Speakers

QotD: What is Speaker Break-In or Burn-In?


You may have heard of speaker break-in or burn-in. This is the concept that a speaker needs to be used for a certain period of time in order to “sound right.” We’ve all experienced this with clothes. Shoes need to be worn for a while before they start to fit correctly. On the way to breaking-in, shoes may cause discomfort, pain, blisters, and more. You may find after wearing them for a while, that they are never going to fit correctly. Can that happen to speakers? Do speakers need a break-in period in order to sound right?

Answer: No.

Explanation of the Speaker Break-In Rhetoric

The driver is the only thing within a speaker that could conceivably “break-in.” The drivers within the speaker are the only moving parts in the whole system. Within the drivers, there are very few actual moving parts. The two that could burn-in are the surround and the spider.

The surround is the foam part around the outside of the cone material. The job of the surround is to, mostly, keep dust out of the inside of the driver. The spider is the suspension of the driver. It keeps the voice coil centered both axially and front to back, within the gap of the magnet, and keeps it centered there. It essentially keeps the driver material so that, at rest, it is centered front to back and axially.

These two pieces are really the only parts that can be changed with movement. The force that moves the voice coil is magnetic and therefore can’t be changed by time and use. It can be broken by misuse, but the function shouldn’t change over time if the driver is used within tolerances.

The belief (as it has nothing to do with science) is that the suspension is rigid when it leaves the manufacturing line. It needs time to loosen up in order to get to its optimum performance range. The rule of thumb a speaker needs to play some sort of noise (white, pink, ZZ Top) for anywhere from 20 to 100 hours before they achieve “burn-in.”

There have been highly technical articles written on the topic, but let me simplify them for you. Any measurable changes to the surround and spider take less than a second to happen and don’t need to happen again. This means, the very first time the driver is used, there will be a slight loosening of the spider and surround. After that, it will not change. That is the speaker break-in that people are saying should happen. This means it happened long before they ever really started listening to their speakers.

Anecdotal Evidence that Speaker Break-In doesn’t Happen

There are a few things we can look at as proof that the only break-in or burn-in doesn’t happen at the speaker, it happens within the person. First, those that report burn-in often give a specific time period within which it happens. They report that after this period of time (sometimes weeks or months of playing white noise) the speaker somehow sounds different (usually better, often in the bass region). After that…nothing. No change.

So, what is happening here? Is the speaker really changing or is it something else?

Breaking in of the Ear

The process here is fairly simple to understand. The person (usually a reviewer) has a set of speakers in their system. They get in another set and find them somehow “off.” This is very likely attributable to the new speakers simply sounded different than their current speakers.

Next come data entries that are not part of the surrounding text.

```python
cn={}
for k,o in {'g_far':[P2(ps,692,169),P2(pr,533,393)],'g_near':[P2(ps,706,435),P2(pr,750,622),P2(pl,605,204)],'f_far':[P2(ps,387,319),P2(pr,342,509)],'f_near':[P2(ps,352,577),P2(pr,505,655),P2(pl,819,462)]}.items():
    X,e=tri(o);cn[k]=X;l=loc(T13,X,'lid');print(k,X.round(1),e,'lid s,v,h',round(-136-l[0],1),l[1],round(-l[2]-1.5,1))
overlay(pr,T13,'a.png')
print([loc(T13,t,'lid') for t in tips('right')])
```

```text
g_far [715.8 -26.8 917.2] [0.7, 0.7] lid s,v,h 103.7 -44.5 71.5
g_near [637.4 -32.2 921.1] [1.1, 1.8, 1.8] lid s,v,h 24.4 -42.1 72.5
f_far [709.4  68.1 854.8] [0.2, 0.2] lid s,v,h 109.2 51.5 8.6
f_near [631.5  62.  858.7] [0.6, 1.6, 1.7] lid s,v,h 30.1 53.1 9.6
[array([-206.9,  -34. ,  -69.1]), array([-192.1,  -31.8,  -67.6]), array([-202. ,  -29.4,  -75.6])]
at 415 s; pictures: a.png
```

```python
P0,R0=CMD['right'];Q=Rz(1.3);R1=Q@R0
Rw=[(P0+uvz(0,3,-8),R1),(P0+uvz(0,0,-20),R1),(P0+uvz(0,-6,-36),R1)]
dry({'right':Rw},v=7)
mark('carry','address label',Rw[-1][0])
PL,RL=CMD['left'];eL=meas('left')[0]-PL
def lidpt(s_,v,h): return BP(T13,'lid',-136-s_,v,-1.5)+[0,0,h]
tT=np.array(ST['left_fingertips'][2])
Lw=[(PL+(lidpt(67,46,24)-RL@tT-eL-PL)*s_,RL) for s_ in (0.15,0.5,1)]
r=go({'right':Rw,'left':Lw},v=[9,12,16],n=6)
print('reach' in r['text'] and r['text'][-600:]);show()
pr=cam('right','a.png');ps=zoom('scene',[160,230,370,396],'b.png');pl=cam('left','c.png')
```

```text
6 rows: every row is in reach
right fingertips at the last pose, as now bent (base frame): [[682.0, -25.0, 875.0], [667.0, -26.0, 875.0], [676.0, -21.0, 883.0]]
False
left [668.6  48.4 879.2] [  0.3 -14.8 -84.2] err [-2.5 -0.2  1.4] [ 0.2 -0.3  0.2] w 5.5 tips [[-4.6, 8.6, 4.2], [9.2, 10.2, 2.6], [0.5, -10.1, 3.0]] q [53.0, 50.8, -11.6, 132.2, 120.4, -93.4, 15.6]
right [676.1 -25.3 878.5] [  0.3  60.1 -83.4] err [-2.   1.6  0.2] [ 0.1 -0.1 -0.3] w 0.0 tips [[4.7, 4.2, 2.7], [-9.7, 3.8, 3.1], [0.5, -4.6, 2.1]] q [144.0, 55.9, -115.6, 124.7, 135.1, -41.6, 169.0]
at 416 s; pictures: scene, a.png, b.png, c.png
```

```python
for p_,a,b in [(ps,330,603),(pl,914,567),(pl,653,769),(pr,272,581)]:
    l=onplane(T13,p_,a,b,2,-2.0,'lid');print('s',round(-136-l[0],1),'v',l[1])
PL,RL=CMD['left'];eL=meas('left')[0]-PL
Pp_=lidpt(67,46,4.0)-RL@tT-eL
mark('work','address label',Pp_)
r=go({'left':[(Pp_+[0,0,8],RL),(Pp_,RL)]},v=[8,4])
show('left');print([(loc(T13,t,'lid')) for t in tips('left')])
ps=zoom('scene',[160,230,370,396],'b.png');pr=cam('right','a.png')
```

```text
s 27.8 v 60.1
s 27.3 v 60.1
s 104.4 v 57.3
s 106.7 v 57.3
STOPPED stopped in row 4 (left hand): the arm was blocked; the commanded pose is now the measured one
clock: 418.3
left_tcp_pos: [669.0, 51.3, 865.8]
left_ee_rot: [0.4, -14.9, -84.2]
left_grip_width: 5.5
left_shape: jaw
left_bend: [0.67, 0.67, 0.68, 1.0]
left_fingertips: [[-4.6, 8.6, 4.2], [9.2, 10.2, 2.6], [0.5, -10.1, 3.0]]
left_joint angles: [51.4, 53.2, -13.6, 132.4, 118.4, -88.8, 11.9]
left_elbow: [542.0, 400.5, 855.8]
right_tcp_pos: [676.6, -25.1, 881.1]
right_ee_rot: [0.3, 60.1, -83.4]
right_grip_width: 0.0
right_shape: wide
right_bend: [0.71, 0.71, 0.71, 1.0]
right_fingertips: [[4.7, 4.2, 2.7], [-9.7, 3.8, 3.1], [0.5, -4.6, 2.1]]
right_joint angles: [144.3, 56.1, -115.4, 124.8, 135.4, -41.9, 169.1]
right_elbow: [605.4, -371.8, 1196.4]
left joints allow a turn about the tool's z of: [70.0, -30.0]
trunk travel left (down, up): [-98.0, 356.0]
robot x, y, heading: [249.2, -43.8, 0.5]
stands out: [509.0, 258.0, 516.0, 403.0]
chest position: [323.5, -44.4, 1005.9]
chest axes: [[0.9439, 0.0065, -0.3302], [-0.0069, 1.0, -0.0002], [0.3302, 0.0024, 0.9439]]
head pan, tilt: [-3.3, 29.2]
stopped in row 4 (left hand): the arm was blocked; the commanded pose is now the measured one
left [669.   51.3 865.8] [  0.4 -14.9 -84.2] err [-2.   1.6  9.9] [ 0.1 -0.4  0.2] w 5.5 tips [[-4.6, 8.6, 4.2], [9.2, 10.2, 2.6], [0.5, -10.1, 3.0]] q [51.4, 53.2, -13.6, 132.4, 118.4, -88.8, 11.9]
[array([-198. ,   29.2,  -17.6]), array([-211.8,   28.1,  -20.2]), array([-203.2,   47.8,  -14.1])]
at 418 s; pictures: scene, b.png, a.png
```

Once they put them in “time out” for a while, suddenly, they sound better.

That difference in the timbre of the speakers can be a combination of many things. These types of reviews are usually made by audiophile publications that eschew room treatments, subwoofers, room correction, and other proven ways to optimize the sound in your room. Room acoustics, in particular, can have a massive effect on how a speaker sounds. So, when the reviewer gets a new speaker, they not only sound different by design, but the room is having a massive effect on how they sound.

Have you listened to the same song on two different systems in short order? Listened to a song on your computer speakers and then your headphones? Maybe your car and then in your house? Did they sound the same? Of course not! And that difference is usually perceived as “bad” at first. But, a few minutes later, you forget about the differences and just go back to enjoying the music.

This is speaker break-in. It happens at the reviewer’s head. Not at the speaker.

Does Speaker Break-In End?

Continuing this line of reasoning, if a speaker takes weeks or months to burn-in, does that process stop after that time period? Surely whatever is taking weeks to loosen up continues to stretch as the speaker is used? So why don’t we read any reviews about speakers that are “too” broken-in? Why don’t people with 20-year-old speakers complain that their speakers have become burned-in to the point that they are too bassy?

It doesn’t happen because the speaker wasn’t the place where the break-in happened.

Conclusion

Spend a moment thinking about how a speaker works, and you’ll realize that a driver that needs its suspension stretched is a terrible design. Drivers have to move in and out sometimes thousands of times a second. To continue to perform optimally, they need to operate within tolerances that would ensure that the movement would not change how the driver acts. That includes the rigidity of the suspension. It should not be pushed so far as to change or break-in. If it is, it could damage the suspension.

And then the speaker would truly be broken-in. And if you keep pushing, you’ll probably experience some burning as well.


2 Comments on QotD: What is Speaker Break-In or Burn-In?

  1. Matt

    I’m loving these no-BS articles. Keep it up, Tom, and good luck on the website! I heard about it while listening to AV Rant, which I love, but need to take a break once in a while from the subwoofer talk to read about more general audio topics like found on here.